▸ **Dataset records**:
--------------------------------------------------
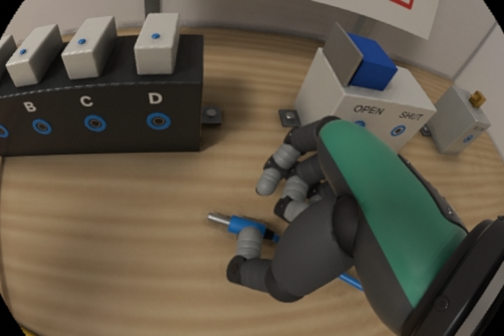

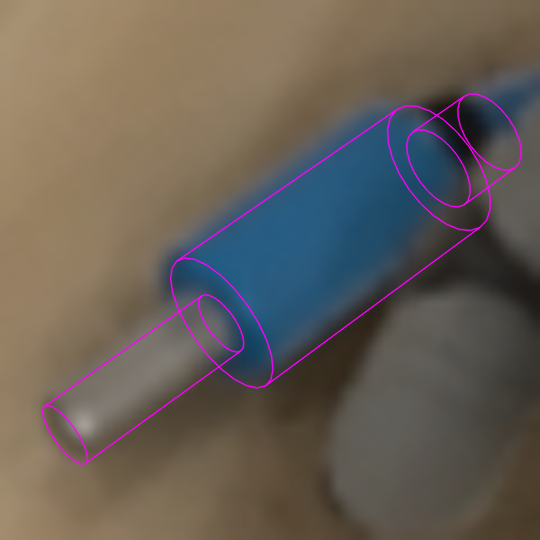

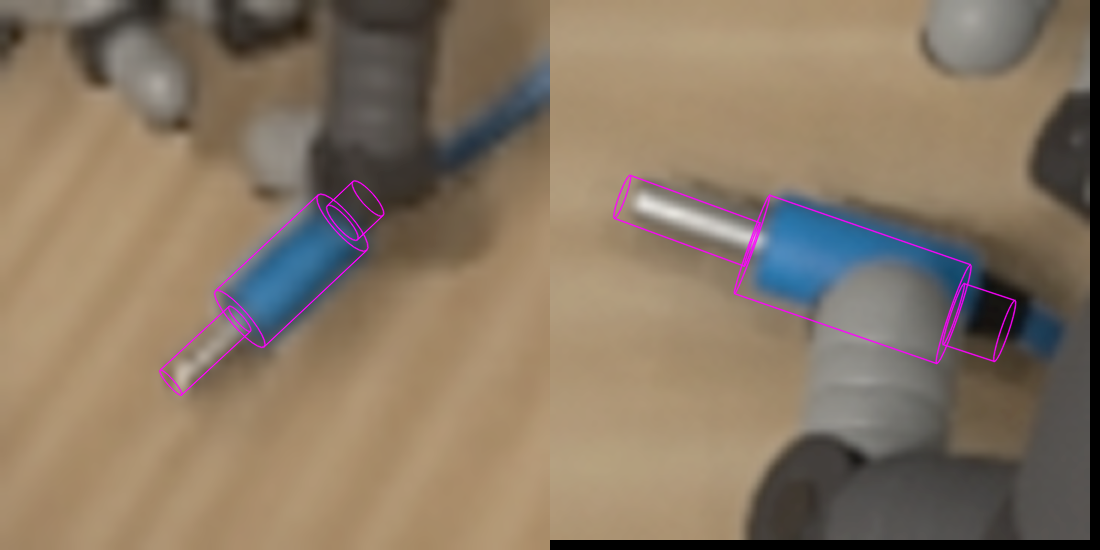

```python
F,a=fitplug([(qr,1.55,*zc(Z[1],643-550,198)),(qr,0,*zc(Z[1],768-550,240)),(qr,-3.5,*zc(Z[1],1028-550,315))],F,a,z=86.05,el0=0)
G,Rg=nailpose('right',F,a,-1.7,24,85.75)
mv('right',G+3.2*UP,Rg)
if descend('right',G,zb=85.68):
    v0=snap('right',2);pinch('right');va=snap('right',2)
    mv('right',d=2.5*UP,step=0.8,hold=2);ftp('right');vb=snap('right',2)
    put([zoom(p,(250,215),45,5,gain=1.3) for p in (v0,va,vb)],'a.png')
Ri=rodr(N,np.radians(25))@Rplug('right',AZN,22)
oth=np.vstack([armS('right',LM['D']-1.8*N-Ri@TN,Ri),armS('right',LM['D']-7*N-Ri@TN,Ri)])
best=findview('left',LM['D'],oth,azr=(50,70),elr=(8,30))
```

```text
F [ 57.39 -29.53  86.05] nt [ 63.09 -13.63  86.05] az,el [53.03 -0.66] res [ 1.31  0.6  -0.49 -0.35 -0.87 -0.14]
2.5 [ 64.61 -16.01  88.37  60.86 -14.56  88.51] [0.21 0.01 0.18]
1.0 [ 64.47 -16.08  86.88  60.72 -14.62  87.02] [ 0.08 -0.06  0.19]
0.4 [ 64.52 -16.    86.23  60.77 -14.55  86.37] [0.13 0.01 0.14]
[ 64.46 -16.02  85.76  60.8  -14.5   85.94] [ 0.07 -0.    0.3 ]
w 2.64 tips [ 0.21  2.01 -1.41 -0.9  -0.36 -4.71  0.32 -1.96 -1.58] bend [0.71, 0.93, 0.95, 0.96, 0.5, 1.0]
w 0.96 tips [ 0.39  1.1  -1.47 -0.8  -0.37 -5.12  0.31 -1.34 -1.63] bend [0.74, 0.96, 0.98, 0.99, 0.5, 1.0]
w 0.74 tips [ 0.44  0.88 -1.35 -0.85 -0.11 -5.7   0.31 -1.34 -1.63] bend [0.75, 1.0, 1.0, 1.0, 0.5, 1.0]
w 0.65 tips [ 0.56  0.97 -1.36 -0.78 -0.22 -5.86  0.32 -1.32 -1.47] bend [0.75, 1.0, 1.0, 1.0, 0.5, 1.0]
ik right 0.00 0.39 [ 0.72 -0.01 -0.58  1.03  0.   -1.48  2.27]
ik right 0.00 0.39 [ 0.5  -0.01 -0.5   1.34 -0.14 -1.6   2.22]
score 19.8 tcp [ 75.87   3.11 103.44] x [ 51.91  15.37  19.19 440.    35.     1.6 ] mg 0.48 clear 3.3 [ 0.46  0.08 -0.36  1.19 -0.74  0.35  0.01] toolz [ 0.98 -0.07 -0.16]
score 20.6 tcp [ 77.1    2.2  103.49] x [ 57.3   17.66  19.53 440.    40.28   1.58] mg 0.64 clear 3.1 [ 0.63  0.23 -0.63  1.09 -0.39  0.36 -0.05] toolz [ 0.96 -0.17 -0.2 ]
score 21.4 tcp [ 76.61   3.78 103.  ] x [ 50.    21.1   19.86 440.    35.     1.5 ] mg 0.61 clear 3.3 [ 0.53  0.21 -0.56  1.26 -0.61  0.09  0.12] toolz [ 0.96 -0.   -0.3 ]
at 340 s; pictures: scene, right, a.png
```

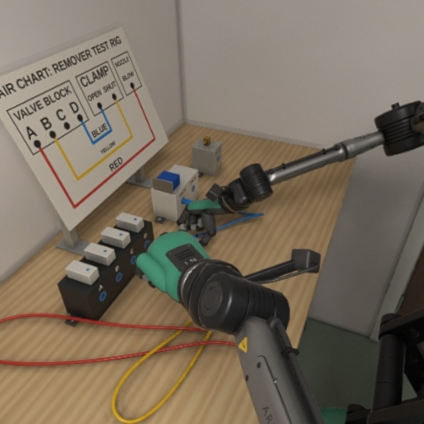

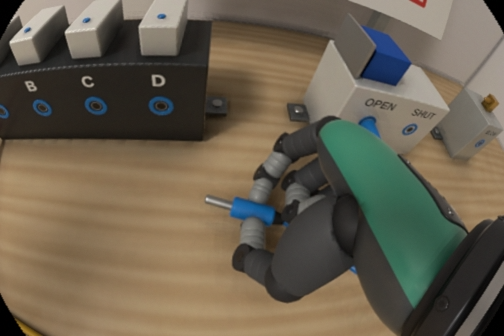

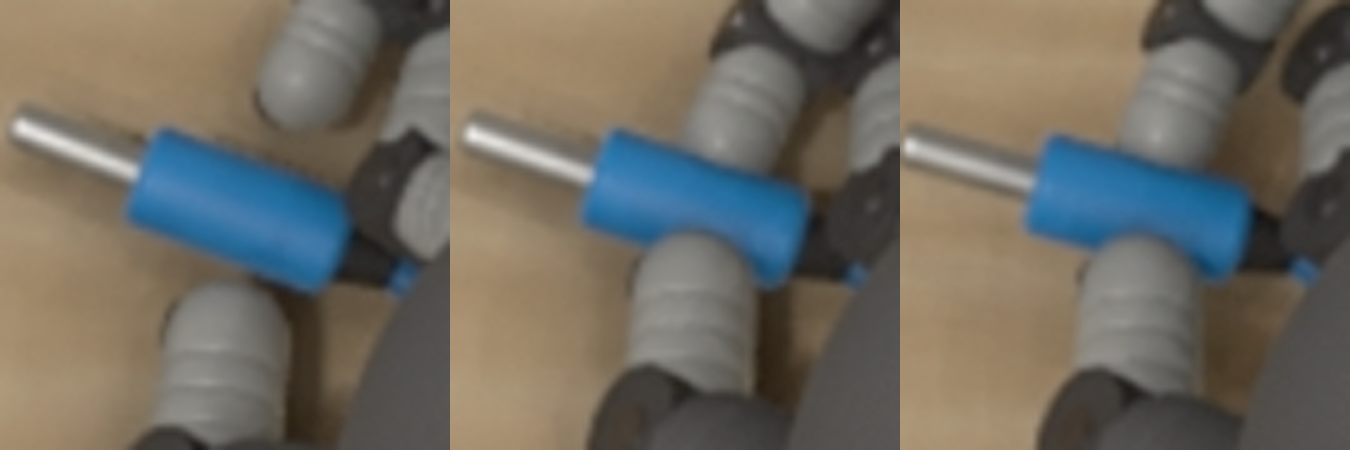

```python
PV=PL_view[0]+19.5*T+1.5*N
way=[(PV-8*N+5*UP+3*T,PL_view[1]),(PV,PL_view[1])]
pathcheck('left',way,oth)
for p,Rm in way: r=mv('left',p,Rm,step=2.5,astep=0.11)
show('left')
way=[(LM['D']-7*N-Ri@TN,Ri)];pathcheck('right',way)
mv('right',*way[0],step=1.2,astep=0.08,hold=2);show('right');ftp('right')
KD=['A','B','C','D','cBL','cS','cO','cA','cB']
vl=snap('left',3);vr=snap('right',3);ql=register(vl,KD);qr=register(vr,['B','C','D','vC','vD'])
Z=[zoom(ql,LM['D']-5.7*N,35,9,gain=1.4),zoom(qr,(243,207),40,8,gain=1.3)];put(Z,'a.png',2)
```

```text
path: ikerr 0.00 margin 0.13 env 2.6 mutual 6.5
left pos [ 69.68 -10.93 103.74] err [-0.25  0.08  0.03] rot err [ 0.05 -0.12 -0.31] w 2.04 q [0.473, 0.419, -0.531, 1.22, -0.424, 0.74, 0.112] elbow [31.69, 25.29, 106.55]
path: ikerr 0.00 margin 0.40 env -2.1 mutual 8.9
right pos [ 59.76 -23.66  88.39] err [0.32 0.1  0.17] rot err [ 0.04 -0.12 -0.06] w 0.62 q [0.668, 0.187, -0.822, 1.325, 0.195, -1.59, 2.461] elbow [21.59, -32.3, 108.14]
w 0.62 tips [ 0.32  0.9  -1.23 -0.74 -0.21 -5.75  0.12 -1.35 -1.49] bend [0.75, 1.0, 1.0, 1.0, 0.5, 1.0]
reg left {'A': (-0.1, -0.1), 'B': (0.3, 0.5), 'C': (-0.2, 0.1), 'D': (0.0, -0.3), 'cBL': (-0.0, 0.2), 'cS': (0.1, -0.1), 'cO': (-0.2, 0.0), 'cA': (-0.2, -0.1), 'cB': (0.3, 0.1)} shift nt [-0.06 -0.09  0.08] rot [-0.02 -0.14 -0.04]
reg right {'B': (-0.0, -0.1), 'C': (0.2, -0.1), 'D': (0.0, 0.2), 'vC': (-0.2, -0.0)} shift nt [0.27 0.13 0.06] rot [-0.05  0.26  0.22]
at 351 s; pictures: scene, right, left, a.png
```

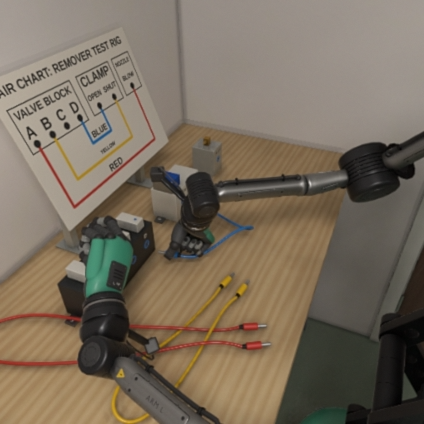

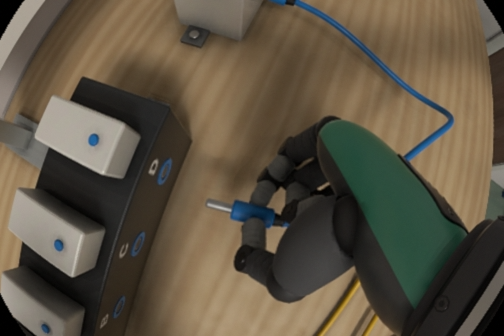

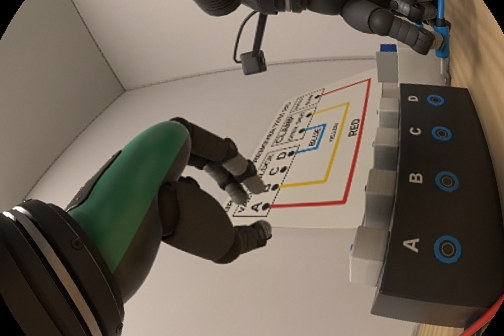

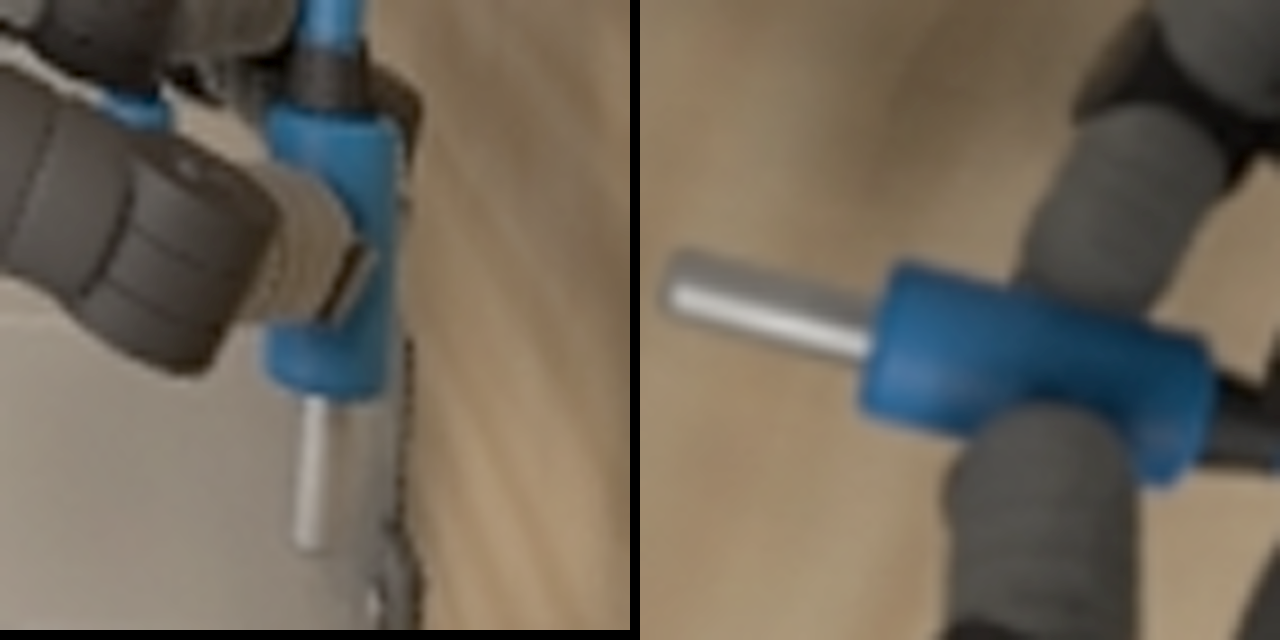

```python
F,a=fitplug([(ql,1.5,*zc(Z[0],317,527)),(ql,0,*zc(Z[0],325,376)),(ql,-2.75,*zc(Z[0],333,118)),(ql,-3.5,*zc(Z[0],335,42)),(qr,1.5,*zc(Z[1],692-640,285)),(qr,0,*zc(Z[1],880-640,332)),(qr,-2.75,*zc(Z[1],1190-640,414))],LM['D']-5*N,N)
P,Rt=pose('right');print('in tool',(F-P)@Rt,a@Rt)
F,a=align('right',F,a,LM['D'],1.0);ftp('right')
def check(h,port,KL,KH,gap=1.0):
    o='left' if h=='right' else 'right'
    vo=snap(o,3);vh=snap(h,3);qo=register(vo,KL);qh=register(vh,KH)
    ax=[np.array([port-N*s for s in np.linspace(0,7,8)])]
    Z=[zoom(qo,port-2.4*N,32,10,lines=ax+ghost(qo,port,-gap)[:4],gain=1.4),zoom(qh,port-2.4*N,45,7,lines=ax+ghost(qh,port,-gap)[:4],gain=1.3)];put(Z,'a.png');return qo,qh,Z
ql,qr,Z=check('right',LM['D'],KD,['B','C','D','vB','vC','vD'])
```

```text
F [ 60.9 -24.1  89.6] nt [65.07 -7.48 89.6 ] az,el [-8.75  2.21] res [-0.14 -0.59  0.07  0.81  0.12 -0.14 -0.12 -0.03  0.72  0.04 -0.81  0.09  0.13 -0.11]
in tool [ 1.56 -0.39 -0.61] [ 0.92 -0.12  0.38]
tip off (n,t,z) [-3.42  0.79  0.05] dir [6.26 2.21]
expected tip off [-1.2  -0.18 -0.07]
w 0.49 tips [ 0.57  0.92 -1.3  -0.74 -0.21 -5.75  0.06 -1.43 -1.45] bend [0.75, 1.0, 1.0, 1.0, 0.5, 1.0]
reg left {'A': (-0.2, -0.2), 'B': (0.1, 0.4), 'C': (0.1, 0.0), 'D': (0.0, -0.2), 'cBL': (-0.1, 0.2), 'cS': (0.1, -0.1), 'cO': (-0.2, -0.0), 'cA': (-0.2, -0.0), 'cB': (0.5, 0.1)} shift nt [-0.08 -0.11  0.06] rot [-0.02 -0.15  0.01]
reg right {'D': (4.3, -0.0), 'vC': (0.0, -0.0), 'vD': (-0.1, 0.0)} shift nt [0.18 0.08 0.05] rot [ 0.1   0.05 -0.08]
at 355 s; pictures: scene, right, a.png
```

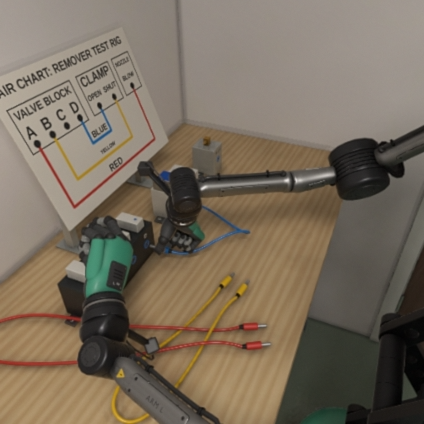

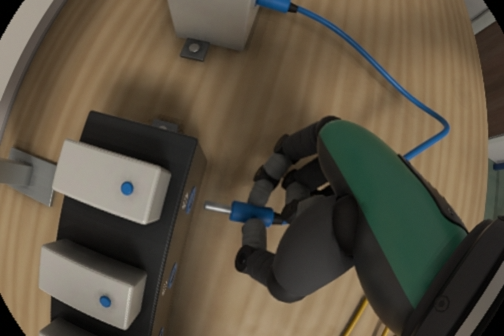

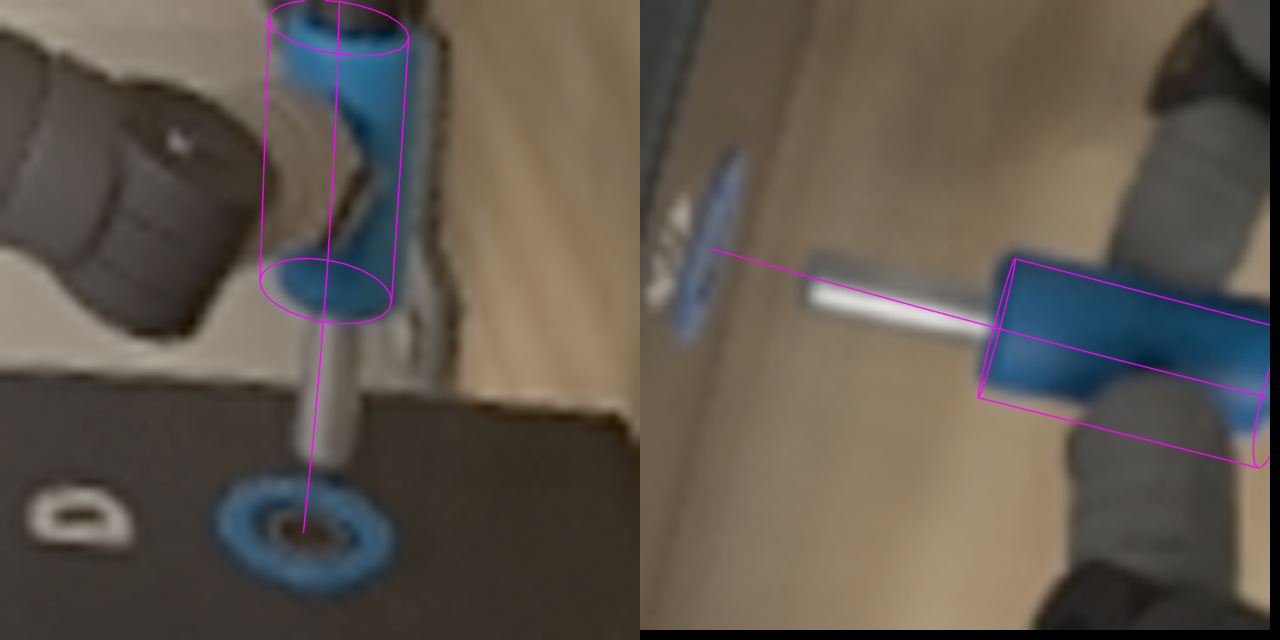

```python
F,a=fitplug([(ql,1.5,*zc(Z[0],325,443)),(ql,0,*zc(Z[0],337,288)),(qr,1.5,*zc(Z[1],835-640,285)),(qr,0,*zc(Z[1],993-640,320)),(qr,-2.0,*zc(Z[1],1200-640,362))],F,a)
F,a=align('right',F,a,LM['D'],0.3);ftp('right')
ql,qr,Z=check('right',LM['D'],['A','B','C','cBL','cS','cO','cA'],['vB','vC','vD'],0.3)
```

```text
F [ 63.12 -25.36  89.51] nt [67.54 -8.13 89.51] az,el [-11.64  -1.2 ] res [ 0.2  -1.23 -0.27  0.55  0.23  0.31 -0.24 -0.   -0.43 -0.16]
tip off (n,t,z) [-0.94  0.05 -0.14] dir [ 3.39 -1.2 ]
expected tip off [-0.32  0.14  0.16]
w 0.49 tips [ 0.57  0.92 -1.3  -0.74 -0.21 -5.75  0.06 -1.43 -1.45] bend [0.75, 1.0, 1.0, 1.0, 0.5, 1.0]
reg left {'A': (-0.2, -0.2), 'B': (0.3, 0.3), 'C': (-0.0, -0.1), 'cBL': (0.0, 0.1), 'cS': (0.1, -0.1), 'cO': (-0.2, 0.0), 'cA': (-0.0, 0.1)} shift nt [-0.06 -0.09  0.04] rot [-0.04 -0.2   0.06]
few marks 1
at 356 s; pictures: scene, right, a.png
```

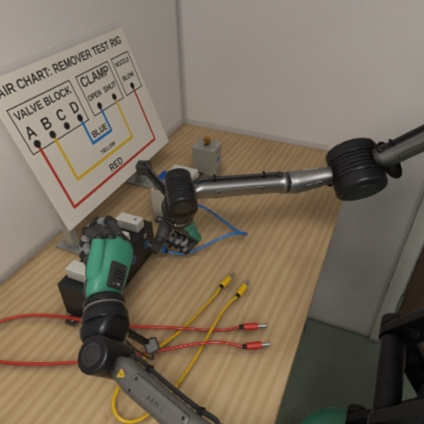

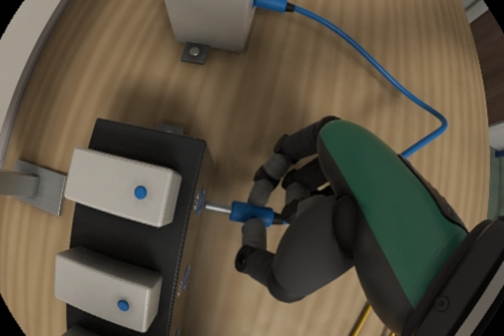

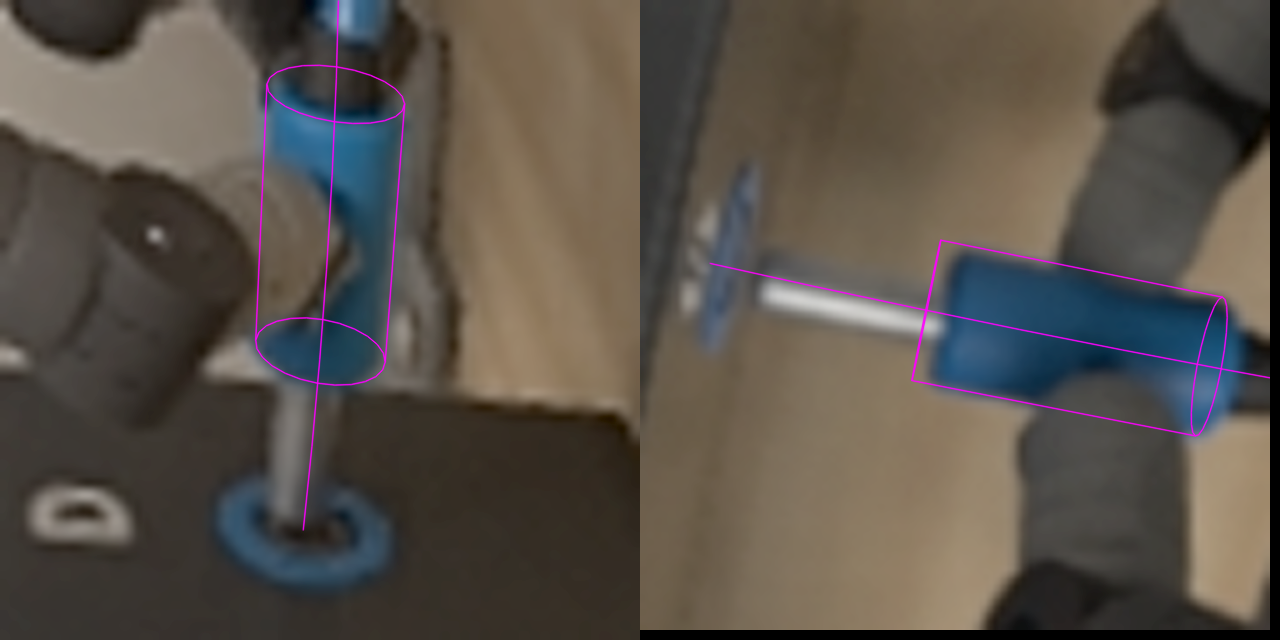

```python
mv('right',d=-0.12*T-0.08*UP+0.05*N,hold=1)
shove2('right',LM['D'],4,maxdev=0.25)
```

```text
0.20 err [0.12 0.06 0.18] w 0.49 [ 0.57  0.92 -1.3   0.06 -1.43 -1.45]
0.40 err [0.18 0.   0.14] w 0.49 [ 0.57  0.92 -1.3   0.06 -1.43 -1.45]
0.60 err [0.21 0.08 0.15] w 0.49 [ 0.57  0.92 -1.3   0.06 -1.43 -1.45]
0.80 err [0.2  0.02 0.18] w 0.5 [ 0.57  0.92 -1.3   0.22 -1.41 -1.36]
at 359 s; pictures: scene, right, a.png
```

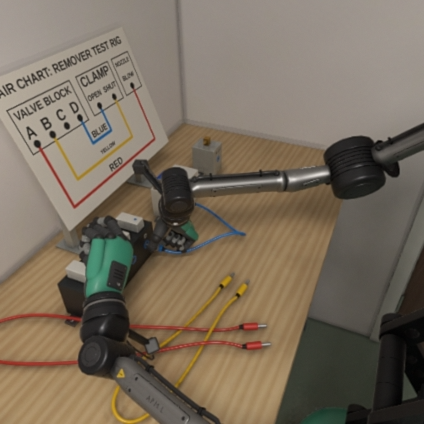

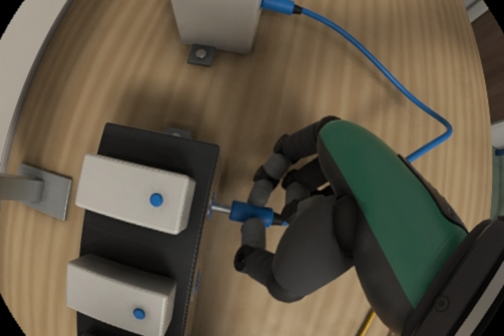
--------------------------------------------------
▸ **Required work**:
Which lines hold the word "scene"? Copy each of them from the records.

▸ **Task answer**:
at 340 s; pictures: scene, right, a.png
at 351 s; pictures: scene, right, left, a.png
at 355 s; pictures: scene, right, a.png
at 356 s; pictures: scene, right, a.png
at 359 s; pictures: scene, right, a.png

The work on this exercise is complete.